Mécanismes en jeu dans les inflammations après IVT d'anti-VEGF et cas particulier du brolucizumab
Les mécanismes de survenue de l'inflammation non infectieuse après IVT de ranibizumab, de bévacizumab ou d'aflibercept sont multiples [ 32]. Ils peuvent être liés au patient (auto-anticorps contre le médicament, atteinte chronique de la barrière hémato-aqueuse, antécédent d'uvéite ou de maladie auto-immune, traitement préalable par collyre aux prostaglandines), au médicament (présence d'endotoxine, notamment pour le bévacizumab préparé de façon artisanale, présence de la portion Fc de l'anticorps pour l'aflibercept et le bévacizumab) ou à son mode de délivrance (agrégation de protéines et changements de conformation induits par le silicone présent dans les seringues, température élevée et/ou exposition à la lumière du produit, agitation de la seringue favorisant la libération du silicone dans la solution).
Plus récemment, des IVT de brolucizumab, nouvel agent anti-VEGF se liant aux récepteurs VEGFR-1 et 2, ont été responsables, dans un délai de 2 à 8 semaines, de vascularites rétiniennes avec (67–85 %) ou sans (15–23 %) occlusion des petites ou grandes artères rétiniennes autour de la papille ou de la macula. Une inflammation de chambre antérieure peut coexister (35 % à 73 % des cas) [31]. L'examen du fond d'œil objective une hyalite d'importance variable, un engainement des artères rétiniennes, des nodules cotonneux, des hémorragies périvasculaires, des périphlébites. L'angiographie à la fluorescéine confirme l'atteinte vasculaire rétinienne et permet de quantifier les zones de non-perfusion [33]. Ces événements indésirables, nommés BARV pour Brolucizumab-associated retinal vasculitis , sont observés dans 2 à 3 % des cas [34]. Le délai de survenue peut être plus rapide pour les patients ayant déjà reçu une IVT de brolucizumab [33]. L'atteinte vasculaire est prédominante chez les femmes (88–100 %) et en cas d'antécédents cardiovasculaires (hypertension artérielle, arythmie cardiaque), de diabète ou d'uvéite. Un mécanisme d'hypersensibilité de type III et/ou IV serait impliqué. Un traitement anti-inflammatoire (implant de dexaméthasone et/ou traitement systémique par corticoïdes) améliore la situation des patients.
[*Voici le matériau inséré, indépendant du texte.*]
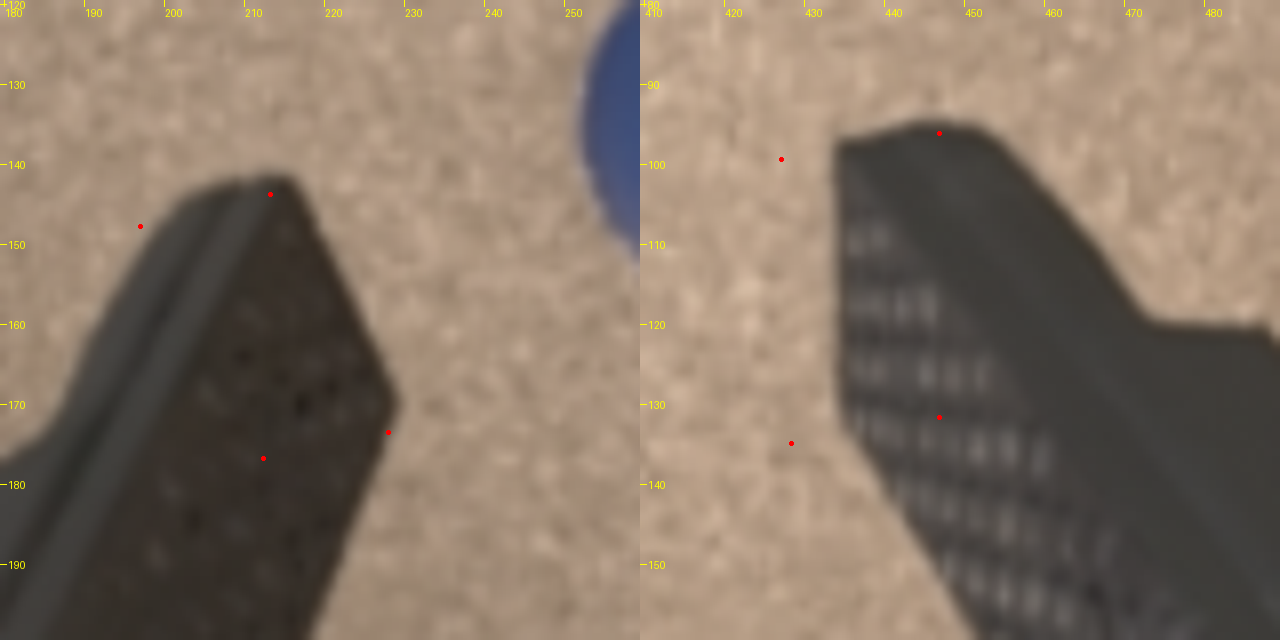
De façon plus générale, le risque d'inflammation intraoculaire après IVT de brolucizumab est estimé à 4,4 % des cas contre 0,8 % après IVT d'aflibercept [35]. L'atteinte vasculaire serait liée à un mécanisme d'hypersensibilité retardée avec formation de complexes immuns à la suite de la production d'anticorps spécifiques du médicament.
Conclusion
Si l'inflammation postopératoire peut aussi être d'origine non infectieuse et évoquée selon le contexte (période postopératoire immédiate, tableau clinique, absence d'infection du segment postérieur), l'implication d'un agent infectieux doit être systématiquement suspectée. La plus grande prudence s'impose dans la prise en charge thérapeutique, toujours urgente, et s'il existe une inflammation du vitré, le patient doit être traité comme ayant une endophtalmie. L'évolution, les examens microbiologiques et l'enquête étiologique permettent, le plus souvent a posteriori, d'évoquer un syndrome inflammatoire non infectieux post-chirurgical ou post-IVT.